Il secondo atto è un’indagine sociologica sui comportamenti e le attitudini sessuali tra i giovani in Indonesia, svolta per conto di una rivista da un giornalista infiltrato in un gruppo di ragazzi di una piccola cittadina. Tra promiscuità, pornografia via web, droghe, il saggio documentaristico scivola gradatamente nella storia d’amore tra il reporter, sedicente studente universitario, e una delle ragazze più carine e serie della banda di amici. Gli adolescenti descritti a volte fanno rabbia, a volte sembrano vittime di un sistema sbagliato, a volte di un’ingenuità senza rimedio.

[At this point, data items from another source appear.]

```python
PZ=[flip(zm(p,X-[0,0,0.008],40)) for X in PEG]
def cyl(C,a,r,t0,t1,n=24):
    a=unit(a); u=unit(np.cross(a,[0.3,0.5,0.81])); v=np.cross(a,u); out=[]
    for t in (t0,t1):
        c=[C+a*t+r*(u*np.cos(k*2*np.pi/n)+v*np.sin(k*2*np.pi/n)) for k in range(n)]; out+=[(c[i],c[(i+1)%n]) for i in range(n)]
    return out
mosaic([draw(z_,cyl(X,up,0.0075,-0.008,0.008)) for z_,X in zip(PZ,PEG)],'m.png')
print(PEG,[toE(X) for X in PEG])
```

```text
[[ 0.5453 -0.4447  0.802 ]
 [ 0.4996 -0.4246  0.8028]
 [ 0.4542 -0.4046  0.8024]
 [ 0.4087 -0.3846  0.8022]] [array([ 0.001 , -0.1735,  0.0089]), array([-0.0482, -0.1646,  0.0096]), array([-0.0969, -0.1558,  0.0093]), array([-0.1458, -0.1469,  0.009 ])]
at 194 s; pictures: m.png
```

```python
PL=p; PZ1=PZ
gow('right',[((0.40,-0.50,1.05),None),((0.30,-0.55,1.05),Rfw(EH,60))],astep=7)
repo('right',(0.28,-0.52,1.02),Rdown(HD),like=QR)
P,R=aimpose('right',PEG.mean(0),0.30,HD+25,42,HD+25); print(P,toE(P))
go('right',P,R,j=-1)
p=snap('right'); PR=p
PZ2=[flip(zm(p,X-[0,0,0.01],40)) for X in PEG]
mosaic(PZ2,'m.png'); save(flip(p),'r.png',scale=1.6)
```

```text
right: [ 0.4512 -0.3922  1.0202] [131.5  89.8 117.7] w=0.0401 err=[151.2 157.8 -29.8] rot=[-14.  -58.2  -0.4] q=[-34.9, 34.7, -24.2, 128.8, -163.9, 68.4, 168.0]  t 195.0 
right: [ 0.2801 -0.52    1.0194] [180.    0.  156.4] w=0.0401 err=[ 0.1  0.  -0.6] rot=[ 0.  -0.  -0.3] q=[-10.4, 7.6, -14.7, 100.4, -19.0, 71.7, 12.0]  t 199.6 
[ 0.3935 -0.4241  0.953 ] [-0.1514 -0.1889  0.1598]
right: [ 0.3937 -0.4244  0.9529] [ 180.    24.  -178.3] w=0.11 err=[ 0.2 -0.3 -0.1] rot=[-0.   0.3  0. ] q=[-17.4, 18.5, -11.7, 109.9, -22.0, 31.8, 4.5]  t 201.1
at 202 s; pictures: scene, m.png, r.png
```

La condanna nei confronti di chi sfrutta le loro debolezze e il loro disagio  per fare notizia è comunque abbastanza netta e il quadro che ne esce, anche dei media, non è affatto confortante.

Il terzo episodio, di Nia Dinata, affronta di petto e con un linguaggio e una forma realistici e toni decisamente drammatici il tema della prostituzione e dello sfruttamento del corpo femminile, a cui si legano altre gravi problematiche come la tossicodipendenza, le malattie sessuali, la pedofilia. L’episodio, forse il più complesso e approfondito dell’intero film, anche per la sua durata, lascia però un senso di incompletezza, e appare a volte anche un po’ schematico e ideologico, ma si dimostra maturo ed efficace nel trasmettere il messaggio che sta a cuore alla regista e produttrice. Ancora un atto d’accusa contro certe pratiche ingannevoli da parte degli uomini e contro la stupidità di certe donne che permettono agli uomini di sfruttarle. Forse le donne che si lasciano abbindolare dal miraggio del denaro e del successo sono ancora meno scusabili di chi le attira con le sue promesse.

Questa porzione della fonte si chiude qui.